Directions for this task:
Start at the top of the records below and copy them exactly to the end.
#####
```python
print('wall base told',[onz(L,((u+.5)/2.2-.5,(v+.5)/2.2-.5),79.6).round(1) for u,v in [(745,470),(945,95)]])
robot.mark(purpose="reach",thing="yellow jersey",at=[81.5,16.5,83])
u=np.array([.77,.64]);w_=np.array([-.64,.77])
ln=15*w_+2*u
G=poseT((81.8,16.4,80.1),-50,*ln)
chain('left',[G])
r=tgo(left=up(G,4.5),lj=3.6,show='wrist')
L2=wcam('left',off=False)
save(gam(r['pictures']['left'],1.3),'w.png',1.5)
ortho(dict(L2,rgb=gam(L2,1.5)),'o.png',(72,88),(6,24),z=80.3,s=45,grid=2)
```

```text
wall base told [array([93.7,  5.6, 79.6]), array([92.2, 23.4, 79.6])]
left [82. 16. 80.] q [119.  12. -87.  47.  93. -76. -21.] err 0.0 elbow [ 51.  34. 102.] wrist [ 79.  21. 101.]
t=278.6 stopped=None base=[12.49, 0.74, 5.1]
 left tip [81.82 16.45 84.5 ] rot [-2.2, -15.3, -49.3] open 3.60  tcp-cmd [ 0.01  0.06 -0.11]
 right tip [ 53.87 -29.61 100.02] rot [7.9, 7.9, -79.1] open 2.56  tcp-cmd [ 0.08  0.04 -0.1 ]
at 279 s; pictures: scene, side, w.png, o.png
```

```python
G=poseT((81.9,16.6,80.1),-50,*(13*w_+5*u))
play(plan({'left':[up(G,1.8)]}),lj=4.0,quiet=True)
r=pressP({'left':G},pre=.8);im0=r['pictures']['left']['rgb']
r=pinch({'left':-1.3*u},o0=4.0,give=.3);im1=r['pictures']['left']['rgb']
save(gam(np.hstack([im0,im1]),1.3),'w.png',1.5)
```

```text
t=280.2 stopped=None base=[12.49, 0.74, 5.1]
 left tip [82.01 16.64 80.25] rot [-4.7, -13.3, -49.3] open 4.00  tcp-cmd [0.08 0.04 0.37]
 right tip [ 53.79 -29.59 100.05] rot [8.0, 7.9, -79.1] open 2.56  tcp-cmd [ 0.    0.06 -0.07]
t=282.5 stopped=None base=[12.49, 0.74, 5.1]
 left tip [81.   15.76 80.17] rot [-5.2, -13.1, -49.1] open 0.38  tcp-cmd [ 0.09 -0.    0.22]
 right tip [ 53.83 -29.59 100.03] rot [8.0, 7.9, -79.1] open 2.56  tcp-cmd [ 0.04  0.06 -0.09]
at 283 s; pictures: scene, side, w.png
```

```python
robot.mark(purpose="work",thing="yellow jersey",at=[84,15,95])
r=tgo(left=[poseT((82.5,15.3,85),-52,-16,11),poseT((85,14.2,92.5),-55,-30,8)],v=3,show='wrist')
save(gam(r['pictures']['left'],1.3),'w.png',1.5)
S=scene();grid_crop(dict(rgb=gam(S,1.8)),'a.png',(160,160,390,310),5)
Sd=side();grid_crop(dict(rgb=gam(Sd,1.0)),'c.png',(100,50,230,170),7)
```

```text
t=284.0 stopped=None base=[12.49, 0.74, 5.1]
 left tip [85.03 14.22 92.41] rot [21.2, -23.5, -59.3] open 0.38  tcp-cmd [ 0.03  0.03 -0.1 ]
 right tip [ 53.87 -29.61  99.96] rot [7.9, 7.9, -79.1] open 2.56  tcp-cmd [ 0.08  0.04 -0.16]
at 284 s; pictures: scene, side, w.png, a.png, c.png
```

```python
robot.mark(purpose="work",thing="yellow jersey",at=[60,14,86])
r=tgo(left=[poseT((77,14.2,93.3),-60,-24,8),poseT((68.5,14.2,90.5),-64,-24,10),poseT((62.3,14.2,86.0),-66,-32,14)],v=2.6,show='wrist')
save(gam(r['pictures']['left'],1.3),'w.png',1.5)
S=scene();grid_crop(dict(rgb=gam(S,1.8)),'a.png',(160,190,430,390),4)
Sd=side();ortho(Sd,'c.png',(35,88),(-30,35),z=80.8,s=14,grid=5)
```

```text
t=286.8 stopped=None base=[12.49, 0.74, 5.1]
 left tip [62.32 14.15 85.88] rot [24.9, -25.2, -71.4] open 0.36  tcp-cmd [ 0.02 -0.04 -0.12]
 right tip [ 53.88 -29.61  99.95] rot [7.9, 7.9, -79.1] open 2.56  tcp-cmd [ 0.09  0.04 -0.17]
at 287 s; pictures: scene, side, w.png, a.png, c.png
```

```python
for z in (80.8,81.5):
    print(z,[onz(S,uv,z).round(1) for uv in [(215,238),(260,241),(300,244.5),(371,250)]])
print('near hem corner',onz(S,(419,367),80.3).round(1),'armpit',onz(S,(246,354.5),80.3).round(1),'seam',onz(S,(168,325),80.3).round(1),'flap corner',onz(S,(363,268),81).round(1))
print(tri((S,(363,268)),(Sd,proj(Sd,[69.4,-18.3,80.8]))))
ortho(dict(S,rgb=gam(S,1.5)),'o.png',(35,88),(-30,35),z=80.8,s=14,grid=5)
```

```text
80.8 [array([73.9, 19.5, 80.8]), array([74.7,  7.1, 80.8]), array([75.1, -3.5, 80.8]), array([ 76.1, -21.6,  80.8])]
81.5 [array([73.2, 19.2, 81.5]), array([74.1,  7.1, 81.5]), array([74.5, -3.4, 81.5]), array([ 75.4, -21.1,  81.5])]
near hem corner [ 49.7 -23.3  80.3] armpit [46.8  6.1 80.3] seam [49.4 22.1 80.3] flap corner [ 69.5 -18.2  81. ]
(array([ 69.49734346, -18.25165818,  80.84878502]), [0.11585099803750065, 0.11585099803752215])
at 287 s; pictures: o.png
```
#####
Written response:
```python
print('wall base told',[onz(L,((u+.5)/2.2-.5,(v+.5)/2.2-.5),79.6).round(1) for u,v in [(745,470),(945,95)]])
robot.mark(purpose="reach",thing="yellow jersey",at=[81.5,16.5,83])
u=np.array([.77,.64]);w_=np.array([-.64,.77])
ln=15*w_+2*u
G=poseT((81.8,16.4,80.1),-50,*ln)
chain('left',[G])
r=tgo(left=up(G,4.5),lj=3.6,show='wrist')
L2=wcam('left',off=False)
save(gam(r['pictures']['left'],1.3),'w.png',1.5)
ortho(dict(L2,rgb=gam(L2,1.5)),'o.png',(72,88),(6,24),z=80.3,s=45,grid=2)
```

```text
wall base told [array([93.7,  5.6, 79.6]), array([92.2, 23.4, 79.6])]
left [82. 16. 80.] q [119.  12. -87.  47.  93. -76. -21.] err 0.0 elbow [ 51.  34. 102.] wrist [ 79.  21. 101.]
t=278.6 stopped=None base=[12.49, 0.74, 5.1]
 left tip [81.82 16.45 84.5 ] rot [-2.2, -15.3, -49.3] open 3.60  tcp-cmd [ 0.01  0.06 -0.11]
 right tip [ 53.87 -29.61 100.02] rot [7.9, 7.9, -79.1] open 2.56  tcp-cmd [ 0.08  0.04 -0.1 ]
at 279 s; pictures: scene, side, w.png, o.png
```

```python
G=poseT((81.9,16.6,80.1),-50,*(13*w_+5*u))
play(plan({'left':[up(G,1.8)]}),lj=4.0,quiet=True)
r=pressP({'left':G},pre=.8);im0=r['pictures']['left']['rgb']
r=pinch({'left':-1.3*u},o0=4.0,give=.3);im1=r['pictures']['left']['rgb']
save(gam(np.hstack([im0,im1]),1.3),'w.png',1.5)
```

```text
t=280.2 stopped=None base=[12.49, 0.74, 5.1]
 left tip [82.01 16.64 80.25] rot [-4.7, -13.3, -49.3] open 4.00  tcp-cmd [0.08 0.04 0.37]
 right tip [ 53.79 -29.59 100.05] rot [8.0, 7.9, -79.1] open 2.56  tcp-cmd [ 0.    0.06 -0.07]
t=282.5 stopped=None base=[12.49, 0.74, 5.1]
 left tip [81.   15.76 80.17] rot [-5.2, -13.1, -49.1] open 0.38  tcp-cmd [ 0.09 -0.    0.22]
 right tip [ 53.83 -29.59 100.03] rot [8.0, 7.9, -79.1] open 2.56  tcp-cmd [ 0.04  0.06 -0.09]
at 283 s; pictures: scene, side, w.png
```

```python
robot.mark(purpose="work",thing="yellow jersey",at=[84,15,95])
r=tgo(left=[poseT((82.5,15.3,85),-52,-16,11),poseT((85,14.2,92.5),-55,-30,8)],v=3,show='wrist')
save(gam(r['pictures']['left'],1.3),'w.png',1.5)
S=scene();grid_crop(dict(rgb=gam(S,1.8)),'a.png',(160,160,390,310),5)
Sd=side();grid_crop(dict(rgb=gam(Sd,1.0)),'c.png',(100,50,230,170),7)
```

```text
t=284.0 stopped=None base=[12.49, 0.74, 5.1]
 left tip [85.03 14.22 92.41] rot [21.2, -23.5, -59.3] open 0.38  tcp-cmd [ 0.03  0.03 -0.1 ]
 right tip [ 53.87 -29.61  99.96] rot [7.9, 7.9, -79.1] open 2.56  tcp-cmd [ 0.08  0.04 -0.16]
at 284 s; pictures: scene, side, w.png, a.png, c.png
```

```python
robot.mark(purpose="work",thing="yellow jersey",at=[60,14,86])
r=tgo(left=[poseT((77,14.2,93.3),-60,-24,8),poseT((68.5,14.2,90.5),-64,-24,10),poseT((62.3,14.2,86.0),-66,-32,14)],v=2.6,show='wrist')
save(gam(r['pictures']['left'],1.3),'w.png',1.5)
S=scene();grid_crop(dict(rgb=gam(S,1.8)),'a.png',(160,190,430,390),4)
Sd=side();ortho(Sd,'c.png',(35,88),(-30,35),z=80.8,s=14,grid=5)
```

```text
t=286.8 stopped=None base=[12.49, 0.74, 5.1]
 left tip [62.32 14.15 85.88] rot [24.9, -25.2, -71.4] open 0.36  tcp-cmd [ 0.02 -0.04 -0.12]
 right tip [ 53.88 -29.61  99.95] rot [7.9, 7.9, -79.1] open 2.56  tcp-cmd [ 0.09  0.04 -0.17]
at 287 s; pictures: scene, side, w.png, a.png, c.png
```

```python
for z in (80.8,81.5):
    print(z,[onz(S,uv,z).round(1) for uv in [(215,238),(260,241),(300,244.5),(371,250)]])
print('near hem corner',onz(S,(419,367),80.3).round(1),'armpit',onz(S,(246,354.5),80.3).round(1),'seam',onz(S,(168,325),80.3).round(1),'flap corner',onz(S,(363,268),81).round(1))
print(tri((S,(363,268)),(Sd,proj(Sd,[69.4,-18.3,80.8]))))
ortho(dict(S,rgb=gam(S,1.5)),'o.png',(35,88),(-30,35),z=80.8,s=14,grid=5)
```

```text
80.8 [array([73.9, 19.5, 80.8]), array([74.7,  7.1, 80.8]), array([75.1, -3.5, 80.8]), array([ 76.1, -21.6,  80.8])]
81.5 [array([73.2, 19.2, 81.5]), array([74.1,  7.1, 81.5]), array([74.5, -3.4, 81.5]), array([ 75.4, -21.1,  81.5])]
near hem corner [ 49.7 -23.3  80.3] armpit [46.8  6.1 80.3] seam [49.4 22.1 80.3] flap corner [ 69.5 -18.2  81. ]
(array([ 69.49734346, -18.25165818,  80.84878502]), [0.11585099803750065, 0.11585099803752215])
at 287 s; pictures: o.png
```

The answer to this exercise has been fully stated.